Porque é também no silêncio que se encontra a esperança — e a esperança está acima de qualquer paranóia. Eis a atitude ética que Thomas Pynchon toma entre a sua vida envolta em sombras e a sua obra iluminadora, ao decidir não dar declarações auto-explicativas, entrevistas auto-indulgentes, fotos auto-apreciadoras ou textos que servem somente para conquistar um pouco de auto-afirmação. São seus livros que devem falar pelo que são — como símbolos de uma alma que se abre para o divino, mas não se esquece do que acontece aqui na Terra. Tal literatura, apesar de seu mistério, não é feita numa torre de marfim, muito menos para alguém que vive numa torre de marfim.
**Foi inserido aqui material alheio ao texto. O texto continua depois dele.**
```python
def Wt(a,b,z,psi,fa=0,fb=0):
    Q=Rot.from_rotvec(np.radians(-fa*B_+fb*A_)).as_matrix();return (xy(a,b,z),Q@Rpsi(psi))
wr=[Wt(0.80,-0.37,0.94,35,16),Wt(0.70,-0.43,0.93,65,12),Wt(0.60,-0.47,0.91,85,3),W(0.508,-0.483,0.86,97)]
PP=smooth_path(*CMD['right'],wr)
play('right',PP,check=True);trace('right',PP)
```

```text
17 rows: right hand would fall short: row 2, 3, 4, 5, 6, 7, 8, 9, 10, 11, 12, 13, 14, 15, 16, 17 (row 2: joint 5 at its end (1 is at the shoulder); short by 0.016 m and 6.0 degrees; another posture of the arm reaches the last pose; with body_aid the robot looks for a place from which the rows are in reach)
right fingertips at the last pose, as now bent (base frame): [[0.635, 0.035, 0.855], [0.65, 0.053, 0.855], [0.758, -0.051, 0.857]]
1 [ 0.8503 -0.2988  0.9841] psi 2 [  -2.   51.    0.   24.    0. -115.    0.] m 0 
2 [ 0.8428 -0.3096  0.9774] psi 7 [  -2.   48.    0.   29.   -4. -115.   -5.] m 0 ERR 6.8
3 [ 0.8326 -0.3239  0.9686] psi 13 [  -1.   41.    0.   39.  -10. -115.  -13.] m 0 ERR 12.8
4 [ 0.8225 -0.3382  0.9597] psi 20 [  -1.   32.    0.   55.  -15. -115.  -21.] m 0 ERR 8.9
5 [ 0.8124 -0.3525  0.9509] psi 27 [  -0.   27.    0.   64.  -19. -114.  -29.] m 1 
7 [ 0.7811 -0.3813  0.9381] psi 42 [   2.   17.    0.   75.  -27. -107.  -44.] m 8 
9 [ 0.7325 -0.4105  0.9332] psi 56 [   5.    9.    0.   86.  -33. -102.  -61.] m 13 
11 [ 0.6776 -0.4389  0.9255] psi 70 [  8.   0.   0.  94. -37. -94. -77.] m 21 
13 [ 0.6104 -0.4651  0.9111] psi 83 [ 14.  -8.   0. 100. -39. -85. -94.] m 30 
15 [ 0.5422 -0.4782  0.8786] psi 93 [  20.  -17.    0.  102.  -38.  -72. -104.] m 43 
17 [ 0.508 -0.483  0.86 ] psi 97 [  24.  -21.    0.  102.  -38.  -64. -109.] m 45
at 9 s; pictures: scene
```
Aliás, nenhuma literatura que se preza é feita e lida em torres de marfim, uma vez que o escritor deve captar as contradições da realidade, mesmo que elas sejam decifradas pelos leitores muitos anos depois. Para muitos, a realidade, com suas mil e uma cabeças, é impiedosa demais — e esta crueldade está em cada página da obra de Thomas Pynchon, este agente secreto que contrabandeia a recuperação da literatura para o mundo contemporâneo, como um dos meios para restaurar a fé e a esperança em nós mesmos.
[1] Já havia esboçado essas mesmas idéias em relação à obra de Pynchon no texto O triunfo da paranóia, mas agora lhes dou a forma final.